Writing is an art. In 7th grade, it wasn’t. In 8th, it wasn’t. In my ninth grade, many, many years ago, my brother started a blogspot page for me. Suddenly, writing became fun. I could finally construct complex sentences and not have to worry about losing points. I could express myself *JUST* as I wanted to, and not have to worry about my words being “too flowery”. And so, I began writing intermittently on my primary blog and excessively on a private blog.

As I grew up, my association with writing changed.

Writing became my way of dealing with the world. ‘Dealing’ may not be the most appropriate choice of word, but it’ll do regardless. Writing became the way I professed love, the way I channeled heartbreak, and the way I communicated with my mother through carefully crafted letters.
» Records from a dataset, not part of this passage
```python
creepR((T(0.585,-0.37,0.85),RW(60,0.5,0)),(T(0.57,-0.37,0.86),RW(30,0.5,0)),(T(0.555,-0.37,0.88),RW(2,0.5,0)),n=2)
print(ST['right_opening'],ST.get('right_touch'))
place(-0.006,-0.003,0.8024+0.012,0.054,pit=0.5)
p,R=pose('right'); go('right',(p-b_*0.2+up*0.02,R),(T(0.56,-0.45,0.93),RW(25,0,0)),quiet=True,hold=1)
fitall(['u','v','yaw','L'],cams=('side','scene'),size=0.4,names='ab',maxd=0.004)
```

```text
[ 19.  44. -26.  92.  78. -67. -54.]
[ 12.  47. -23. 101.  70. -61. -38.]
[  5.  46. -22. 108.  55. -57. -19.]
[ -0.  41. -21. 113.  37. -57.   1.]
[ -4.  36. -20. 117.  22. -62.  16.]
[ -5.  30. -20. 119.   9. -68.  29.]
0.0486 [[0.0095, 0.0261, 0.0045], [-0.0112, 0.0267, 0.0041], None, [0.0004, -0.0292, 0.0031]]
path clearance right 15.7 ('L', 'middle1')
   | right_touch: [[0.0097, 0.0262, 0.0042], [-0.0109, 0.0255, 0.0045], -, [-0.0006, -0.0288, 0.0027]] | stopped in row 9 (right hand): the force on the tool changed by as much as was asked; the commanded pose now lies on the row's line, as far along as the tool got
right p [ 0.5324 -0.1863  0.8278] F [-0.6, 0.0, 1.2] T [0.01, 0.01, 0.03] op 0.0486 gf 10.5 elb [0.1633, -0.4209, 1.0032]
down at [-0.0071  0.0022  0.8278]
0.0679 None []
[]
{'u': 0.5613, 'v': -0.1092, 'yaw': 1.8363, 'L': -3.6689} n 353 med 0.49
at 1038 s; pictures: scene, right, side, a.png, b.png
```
And perhaps most importantly, it became a way I found myself,  the way I centered myself when everything else spiraled out of control. For those of you who don’t know me, let me tell you three things you ought to know about me –

  1. It takes very little to make me happy (thank god for that)
  2. I have the attention span of a goldfish and the memory of a lifeless tank
  3. I have massive anxiety

Why is this important? Well, if I’m writing about happiness or hope (as you’ll see in the piece below), you need to know where I’m coming from, emotionally.  Once you know these three things, I think our virtual association will be perfect.

Now, back to writing.

I wrote the following poem sitting in a waiting room. I was so cozy and comfy in a big sticky leather chair that one point I thought I’d sleep off. Oh, also, I have an uncanny ability to fall asleep anywhere. It’s a gift.  Just as I was about to doze off, I thought of a plant.

And then, this. came along. And when it did, wonderful things happened. It reminded me of all the work I was putting in to hope more, to have more faith, and to always follow my heart.

The Chair

Every three seconds the world stops,
the air flattens, the water freezes and my heart skips a beat.
Every three seconds
I come close to collapsing into a tiny chair, existing only in my mind
And hence, in a parallel world.
They say I’m crazy for finding chairs where none exist
But what they don’t know
Is that for every hundred chairs I think of,
I chance upon a park.
In that park
Regardless of weather and occasion

 I find a bench
Chair
pavement.
Something that allows me to be grateful to sit
So that the tiny chair, existing only in my mind
Materializes as a bench
chair
pavement.
And now imagine if I had for a second
Listened to the noise of those who never sit,
I too, might be exhausted
And lonely
And never at rest.

 

P.s – That picture above? I had found a chair.